Sarhan began photography work in 1998, and mostly worked as a freelance photographer for international organizations. He has taken photographs of closed off areas within Palestine, and of the ongoing conflict.

Some of his notable visual artworks include The Lighthouse of Gaza (2016), a public sculpture and installation; Clutter re-Making (2018), a sculptural installation; and Soldiers and the Concrete Base, multimedia (2019–2021).

In the summer of 2014, and during the course of the 51 days of Israeli offensive against Gaza, Sarhan created a series of 51 photographs related to the event. Sarhan started visiting factories and workshops in Gaza in 2017 to collected discarded materials such as aluminum. He would take the discarded materials and created art in the form of Arabic letters in bright colors.

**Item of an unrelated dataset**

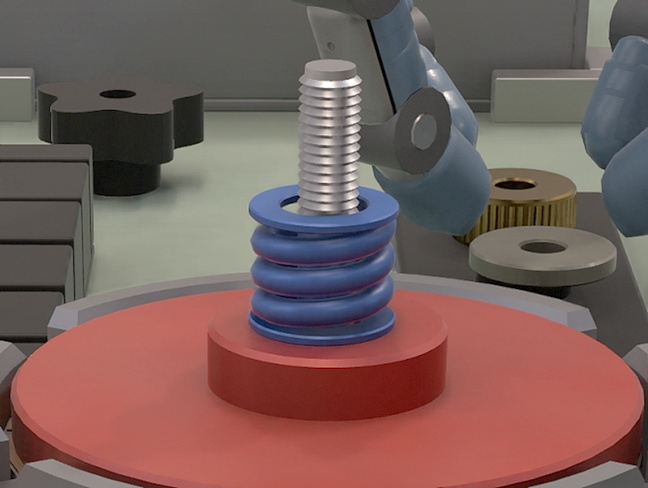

Sarhan is one of the founding members of Shababeek for Contemporary Art (Windows From Gaza), located on the Gaza Strip. Shababeek grew to some 250 members in 2019. The Shababeek for Contemporary Art building was located across from the Al-Shifa Hospital, and in April 2024 during the Gaza war, the building was destroyed by Israel. It was the last contemporary artist space in Gaza at the time. The Lighthouse of Gaza was also destroyed during the war. Sarhan and his family evacuated to France where in 2026 he recreated the lighthouse under the title Re-Lighthouse.

Sarhan won the Bronze Award (2010) at the Festival of Arab Photographers Europe in Berlin, Germany. He is a member of the Palestinian Artists Association. Sarhan was featured in a Deutsche Welle (DW) documentary titled, Preserving Gaza's Photographic History (2020), directed by Tania Krämer.